Auf Anregung des Teams für Lehren und Lernen der Universität Bielefeld pilotieren wir in diesem Semester die Teaching Analysis Poll (TAP). Bei dieser aus den USA kommenden Methode der formativen Evaluation wird das Ziel verfolgt, die Lehrenden bereits während des Semesters mit einer systematischen Rückmeldung zu unterstützen, ihre Lehrveranstaltung zu verbessern. TAP wird wie folgt durchgeführt (Quelle: u.a. Team Lehren und Lernen, Uni Bielefeld):

  • Anmeldung des Dozierenden für eine TAP im laufenden Semester
  • Zum vereinbarten Termin besuchen zwei Vertreter/-innen des Competence Centre for Educational Development and Research (CEDAR) die Veranstaltung (i.d.R. in der letzten halben Stunde).
  • Die Studierenden beantworten in Kleingruppen von maximal 5 Personen folgende drei Fragen:(1) Wodurch lernen Sie in dieser Veranstaltung am meisten? (2) Was erschwert Ihr Lernen? (3) Welche Verbesserungsvorschläge haben Sie für die hinderlichen Punkte?
  • Die Studierenden notieren ihre Vorschläge auf vorbereitete Arbeitsblätter, welche nach der Arbeitsphase eingesammelt werden.
  • Die Moderatoren/-innen des CEDAR gehen dann die Punkte mit den Studierenden durch und notieren sich, welche mehrheitsfähig sind.
  • Innerhalb einer Woche nach der Durchführung findet ein Feedbackgespräch zwischen dem/der Dozierenden und den CEDAR-Vertretern/-innen statt, indem vereinbart wird, welche der angesprochenen Punkte umgesetzt werden können. Die Lehrperson gibt ihren Studierenden in der folgenden Sitzung eine Rückmeldung zu den Punkten, die sie umsetzen möchte.

An der Unversität St. Gallen wird TAP in diesem Semester mit vier Lehrveranstaltungen sowohl auf der Bachelor- als auch auf der Masterstufe pilotiert. Erste Erfahrungen zeigen, dass die Studierenden – trotz anfänglicher Skepsish – die drei gestellten Fragen sehr intensiv diskutieren und konstruktive Verbesserungsvorschläge unterbreiten. Die folgende Abstimmung unterstützt die Moderatoren/-innen herauszuarbeiten, welche der Punkte von einer Vielzahl der Studierenden vertreten wird. Auf diese Weise wird vermieden, dass die Veranstaltung aufgrund von Einzelmeinungen umgestellt wird. Dabei kann auch festgestellt werden, dass sich durchaus kontroverse Diskussionen unter den Studierenden darüber entfachen, wie ‚gute Lehre‘ denn nun aussehen soll. Die Dozierenden erhalten im Feedbackgespräch wertvolle Hinweise, wie sie ihre Lehre noch im laufenden Semester verbessern können. Auf diese Weise erfahren die teilnehmenden Studierenden direkt, welche Veränderungen die Lehrperson umsetzt.

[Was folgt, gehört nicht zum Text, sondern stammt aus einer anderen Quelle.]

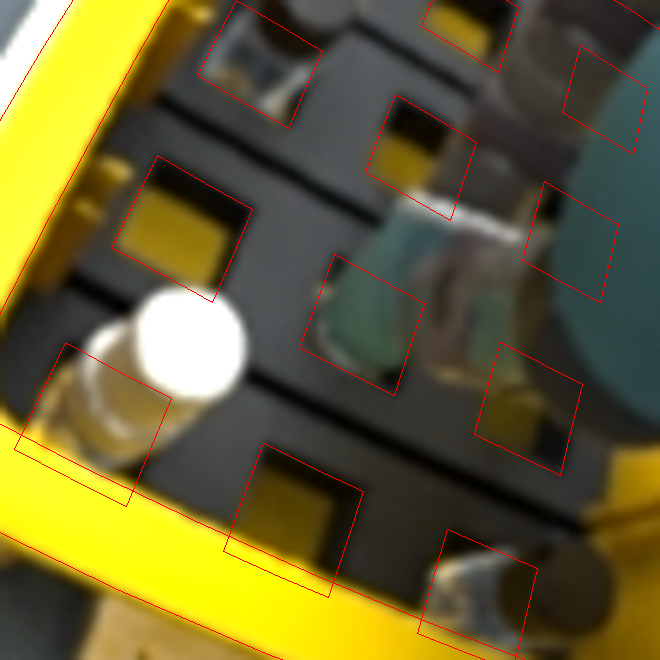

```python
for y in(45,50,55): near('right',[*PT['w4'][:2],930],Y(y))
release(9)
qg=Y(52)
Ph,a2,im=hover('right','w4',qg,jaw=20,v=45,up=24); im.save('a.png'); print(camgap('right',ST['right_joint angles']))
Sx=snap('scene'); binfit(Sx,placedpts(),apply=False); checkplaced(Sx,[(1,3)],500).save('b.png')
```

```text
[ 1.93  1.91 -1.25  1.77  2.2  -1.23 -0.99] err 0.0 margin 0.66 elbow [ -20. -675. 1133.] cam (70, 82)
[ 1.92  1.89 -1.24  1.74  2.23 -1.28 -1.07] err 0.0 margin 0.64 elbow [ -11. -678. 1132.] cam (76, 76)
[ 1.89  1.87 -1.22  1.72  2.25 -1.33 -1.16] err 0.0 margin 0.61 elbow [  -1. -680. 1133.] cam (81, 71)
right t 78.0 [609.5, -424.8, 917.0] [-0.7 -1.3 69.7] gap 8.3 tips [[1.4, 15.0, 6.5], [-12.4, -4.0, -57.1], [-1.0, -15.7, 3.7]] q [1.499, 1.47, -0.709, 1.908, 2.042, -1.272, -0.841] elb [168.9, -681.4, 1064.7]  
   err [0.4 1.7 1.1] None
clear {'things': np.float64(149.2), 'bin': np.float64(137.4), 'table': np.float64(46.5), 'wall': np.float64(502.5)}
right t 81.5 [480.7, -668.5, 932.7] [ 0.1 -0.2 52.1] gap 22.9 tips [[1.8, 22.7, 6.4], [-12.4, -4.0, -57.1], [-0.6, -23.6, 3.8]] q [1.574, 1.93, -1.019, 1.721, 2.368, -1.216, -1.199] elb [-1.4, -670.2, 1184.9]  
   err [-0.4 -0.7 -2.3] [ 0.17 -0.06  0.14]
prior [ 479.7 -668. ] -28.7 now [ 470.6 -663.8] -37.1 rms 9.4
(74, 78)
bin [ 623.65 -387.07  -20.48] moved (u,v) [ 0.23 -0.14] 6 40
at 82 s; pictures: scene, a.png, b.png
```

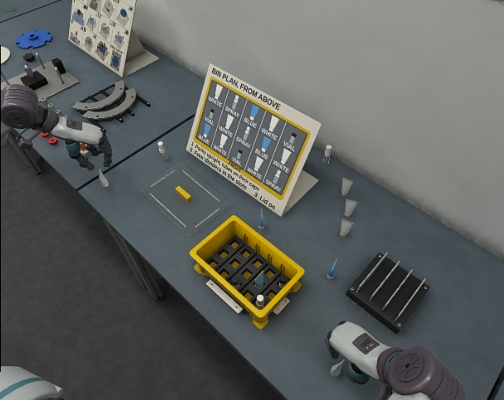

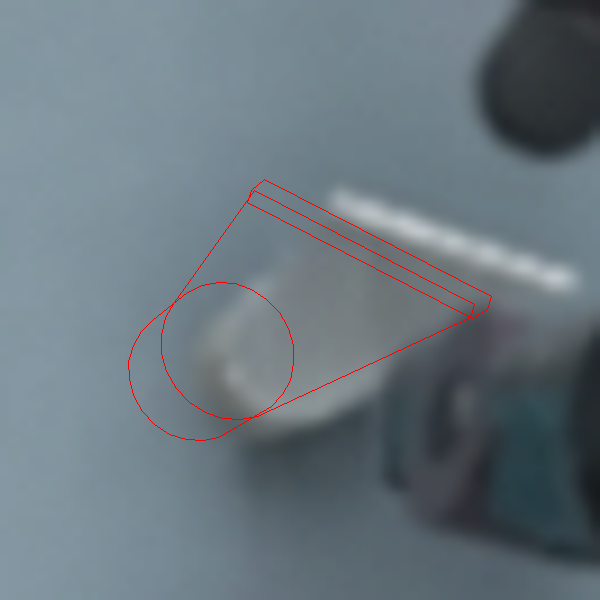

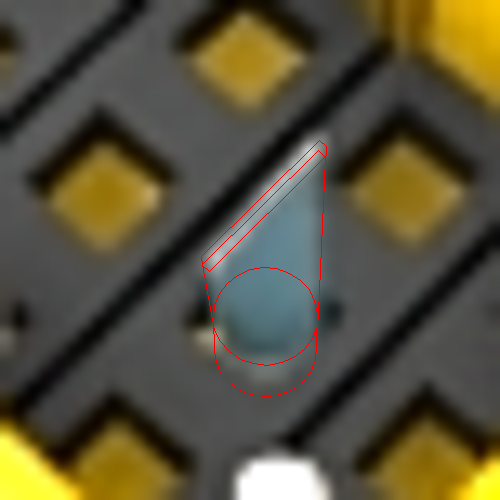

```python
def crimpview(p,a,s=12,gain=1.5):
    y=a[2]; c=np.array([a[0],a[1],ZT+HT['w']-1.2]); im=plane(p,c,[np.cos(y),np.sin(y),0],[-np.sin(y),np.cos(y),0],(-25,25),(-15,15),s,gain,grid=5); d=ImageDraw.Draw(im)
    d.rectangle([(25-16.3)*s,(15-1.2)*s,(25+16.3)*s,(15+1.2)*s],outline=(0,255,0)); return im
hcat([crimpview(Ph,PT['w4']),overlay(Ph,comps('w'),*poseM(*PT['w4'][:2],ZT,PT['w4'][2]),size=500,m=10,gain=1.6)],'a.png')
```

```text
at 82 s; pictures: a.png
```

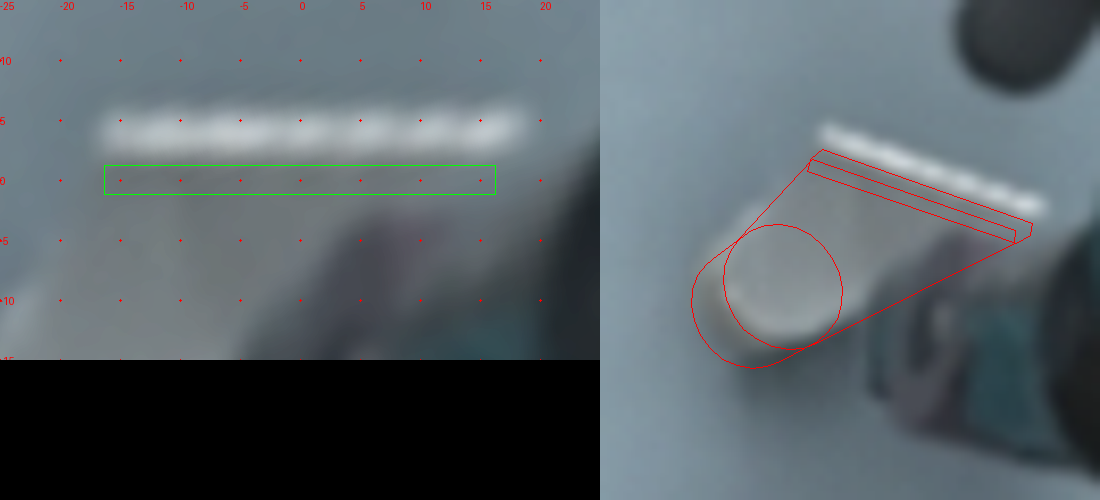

Wir sind gespannt auf die weiteren Erfahrungen in der Pilotphase und hoffen, dass wir das Konzept dann ab dem Frühjahrssemester in St. Gallen in die Breite bringen können.

Ein herzliches Dankeschön gilt den Kollegen/-innen der Universität Bielefeld, die ihre Erfahrungen mit TAP mit uns teilten!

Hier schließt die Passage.